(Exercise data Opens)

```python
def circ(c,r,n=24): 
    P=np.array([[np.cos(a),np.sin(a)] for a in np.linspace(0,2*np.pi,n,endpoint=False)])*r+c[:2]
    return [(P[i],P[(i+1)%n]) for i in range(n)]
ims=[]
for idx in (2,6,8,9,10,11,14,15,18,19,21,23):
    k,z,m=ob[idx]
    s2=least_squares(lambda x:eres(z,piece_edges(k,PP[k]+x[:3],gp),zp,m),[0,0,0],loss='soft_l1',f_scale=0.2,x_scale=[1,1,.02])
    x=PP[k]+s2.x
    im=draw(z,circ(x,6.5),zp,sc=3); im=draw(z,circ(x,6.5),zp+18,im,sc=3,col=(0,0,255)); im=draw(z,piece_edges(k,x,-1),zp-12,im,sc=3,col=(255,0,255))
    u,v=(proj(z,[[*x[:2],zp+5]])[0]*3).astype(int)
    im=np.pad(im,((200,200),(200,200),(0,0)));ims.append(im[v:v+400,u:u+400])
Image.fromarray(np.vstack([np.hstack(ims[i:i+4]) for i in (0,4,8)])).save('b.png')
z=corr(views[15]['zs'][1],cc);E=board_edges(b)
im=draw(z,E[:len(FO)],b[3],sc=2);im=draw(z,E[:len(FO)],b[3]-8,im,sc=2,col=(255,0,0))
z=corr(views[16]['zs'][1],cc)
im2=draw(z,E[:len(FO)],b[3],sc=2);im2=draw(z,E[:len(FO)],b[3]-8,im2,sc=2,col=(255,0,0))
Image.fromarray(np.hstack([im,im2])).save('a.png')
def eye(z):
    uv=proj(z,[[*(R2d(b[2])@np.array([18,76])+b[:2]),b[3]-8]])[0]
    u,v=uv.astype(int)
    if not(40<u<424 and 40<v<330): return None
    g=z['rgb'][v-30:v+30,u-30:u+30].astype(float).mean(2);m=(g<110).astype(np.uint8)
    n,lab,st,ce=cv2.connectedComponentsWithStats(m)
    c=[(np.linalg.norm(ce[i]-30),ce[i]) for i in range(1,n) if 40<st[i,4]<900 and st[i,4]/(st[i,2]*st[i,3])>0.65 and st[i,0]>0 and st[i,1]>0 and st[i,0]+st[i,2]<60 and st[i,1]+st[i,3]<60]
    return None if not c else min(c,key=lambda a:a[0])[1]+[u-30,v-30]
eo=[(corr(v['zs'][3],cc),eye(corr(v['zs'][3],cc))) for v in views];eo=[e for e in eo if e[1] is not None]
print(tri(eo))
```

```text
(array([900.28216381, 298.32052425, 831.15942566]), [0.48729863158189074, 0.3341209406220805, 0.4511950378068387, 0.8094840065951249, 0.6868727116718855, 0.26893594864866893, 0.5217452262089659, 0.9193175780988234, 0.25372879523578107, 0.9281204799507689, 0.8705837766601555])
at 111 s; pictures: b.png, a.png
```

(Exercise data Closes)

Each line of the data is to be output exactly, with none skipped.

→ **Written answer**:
```python
def circ(c,r,n=24): 
    P=np.array([[np.cos(a),np.sin(a)] for a in np.linspace(0,2*np.pi,n,endpoint=False)])*r+c[:2]
    return [(P[i],P[(i+1)%n]) for i in range(n)]
ims=[]
for idx in (2,6,8,9,10,11,14,15,18,19,21,23):
    k,z,m=ob[idx]
    s2=least_squares(lambda x:eres(z,piece_edges(k,PP[k]+x[:3],gp),zp,m),[0,0,0],loss='soft_l1',f_scale=0.2,x_scale=[1,1,.02])
    x=PP[k]+s2.x
    im=draw(z,circ(x,6.5),zp,sc=3); im=draw(z,circ(x,6.5),zp+18,im,sc=3,col=(0,0,255)); im=draw(z,piece_edges(k,x,-1),zp-12,im,sc=3,col=(255,0,255))
    u,v=(proj(z,[[*x[:2],zp+5]])[0]*3).astype(int)
    im=np.pad(im,((200,200),(200,200),(0,0)));ims.append(im[v:v+400,u:u+400])
Image.fromarray(np.vstack([np.hstack(ims[i:i+4]) for i in (0,4,8)])).save('b.png')
z=corr(views[15]['zs'][1],cc);E=board_edges(b)
im=draw(z,E[:len(FO)],b[3],sc=2);im=draw(z,E[:len(FO)],b[3]-8,im,sc=2,col=(255,0,0))
z=corr(views[16]['zs'][1],cc)
im2=draw(z,E[:len(FO)],b[3],sc=2);im2=draw(z,E[:len(FO)],b[3]-8,im2,sc=2,col=(255,0,0))
Image.fromarray(np.hstack([im,im2])).save('a.png')
def eye(z):
    uv=proj(z,[[*(R2d(b[2])@np.array([18,76])+b[:2]),b[3]-8]])[0]
    u,v=uv.astype(int)
    if not(40<u<424 and 40<v<330): return None
    g=z['rgb'][v-30:v+30,u-30:u+30].astype(float).mean(2);m=(g<110).astype(np.uint8)
    n,lab,st,ce=cv2.connectedComponentsWithStats(m)
    c=[(np.linalg.norm(ce[i]-30),ce[i]) for i in range(1,n) if 40<st[i,4]<900 and st[i,4]/(st[i,2]*st[i,3])>0.65 and st[i,0]>0 and st[i,1]>0 and st[i,0]+st[i,2]<60 and st[i,1]+st[i,3]<60]
    return None if not c else min(c,key=lambda a:a[0])[1]+[u-30,v-30]
eo=[(corr(v['zs'][3],cc),eye(corr(v['zs'][3],cc))) for v in views];eo=[e for e in eo if e[1] is not None]
print(tri(eo))
```

```text
(array([900.28216381, 298.32052425, 831.15942566]), [0.48729863158189074, 0.3341209406220805, 0.4511950378068387, 0.8094840065951249, 0.6868727116718855, 0.26893594864866893, 0.5217452262089659, 0.9193175780988234, 0.25372879523578107, 0.9281204799507689, 0.8705837766601555])
at 111 s; pictures: b.png, a.png
```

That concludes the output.